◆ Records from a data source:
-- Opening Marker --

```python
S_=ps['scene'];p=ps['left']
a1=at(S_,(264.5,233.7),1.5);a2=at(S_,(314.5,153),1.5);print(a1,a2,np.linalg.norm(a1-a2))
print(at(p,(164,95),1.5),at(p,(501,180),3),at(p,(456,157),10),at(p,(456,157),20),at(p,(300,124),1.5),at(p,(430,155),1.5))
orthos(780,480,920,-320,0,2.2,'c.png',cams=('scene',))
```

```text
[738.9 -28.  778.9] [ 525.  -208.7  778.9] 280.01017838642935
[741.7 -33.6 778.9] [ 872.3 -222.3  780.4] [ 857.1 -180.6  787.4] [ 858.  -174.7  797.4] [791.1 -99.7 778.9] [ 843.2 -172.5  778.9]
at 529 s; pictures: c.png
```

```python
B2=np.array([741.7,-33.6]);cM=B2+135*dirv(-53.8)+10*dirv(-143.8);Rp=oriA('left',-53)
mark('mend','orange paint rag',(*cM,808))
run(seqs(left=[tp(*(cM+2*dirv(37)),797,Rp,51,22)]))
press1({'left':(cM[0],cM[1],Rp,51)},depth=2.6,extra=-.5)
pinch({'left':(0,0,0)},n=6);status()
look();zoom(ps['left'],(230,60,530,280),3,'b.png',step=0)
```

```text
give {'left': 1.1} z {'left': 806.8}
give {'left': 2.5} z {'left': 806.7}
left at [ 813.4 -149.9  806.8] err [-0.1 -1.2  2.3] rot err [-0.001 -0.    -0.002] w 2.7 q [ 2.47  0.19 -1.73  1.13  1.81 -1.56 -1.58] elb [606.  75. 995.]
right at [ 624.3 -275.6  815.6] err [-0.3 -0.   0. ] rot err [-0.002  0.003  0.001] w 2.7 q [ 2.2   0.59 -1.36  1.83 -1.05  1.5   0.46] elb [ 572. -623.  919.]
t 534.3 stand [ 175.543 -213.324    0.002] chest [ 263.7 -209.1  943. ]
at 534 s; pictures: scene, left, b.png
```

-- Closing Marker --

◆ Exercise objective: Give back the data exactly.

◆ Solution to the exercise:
```python
S_=ps['scene'];p=ps['left']
a1=at(S_,(264.5,233.7),1.5);a2=at(S_,(314.5,153),1.5);print(a1,a2,np.linalg.norm(a1-a2))
print(at(p,(164,95),1.5),at(p,(501,180),3),at(p,(456,157),10),at(p,(456,157),20),at(p,(300,124),1.5),at(p,(430,155),1.5))
orthos(780,480,920,-320,0,2.2,'c.png',cams=('scene',))
```

```text
[738.9 -28.  778.9] [ 525.  -208.7  778.9] 280.01017838642935
[741.7 -33.6 778.9] [ 872.3 -222.3  780.4] [ 857.1 -180.6  787.4] [ 858.  -174.7  797.4] [791.1 -99.7 778.9] [ 843.2 -172.5  778.9]
at 529 s; pictures: c.png
```

```python
B2=np.array([741.7,-33.6]);cM=B2+135*dirv(-53.8)+10*dirv(-143.8);Rp=oriA('left',-53)
mark('mend','orange paint rag',(*cM,808))
run(seqs(left=[tp(*(cM+2*dirv(37)),797,Rp,51,22)]))
press1({'left':(cM[0],cM[1],Rp,51)},depth=2.6,extra=-.5)
pinch({'left':(0,0,0)},n=6);status()
look();zoom(ps['left'],(230,60,530,280),3,'b.png',step=0)
```

```text
give {'left': 1.1} z {'left': 806.8}
give {'left': 2.5} z {'left': 806.7}
left at [ 813.4 -149.9  806.8] err [-0.1 -1.2  2.3] rot err [-0.001 -0.    -0.002] w 2.7 q [ 2.47  0.19 -1.73  1.13  1.81 -1.56 -1.58] elb [606.  75. 995.]
right at [ 624.3 -275.6  815.6] err [-0.3 -0.   0. ] rot err [-0.002  0.003  0.001] w 2.7 q [ 2.2   0.59 -1.36  1.83 -1.05  1.5   0.46] elb [ 572. -623.  919.]
t 534.3 stand [ 175.543 -213.324    0.002] chest [ 263.7 -209.1  943. ]
at 534 s; pictures: scene, left, b.png
```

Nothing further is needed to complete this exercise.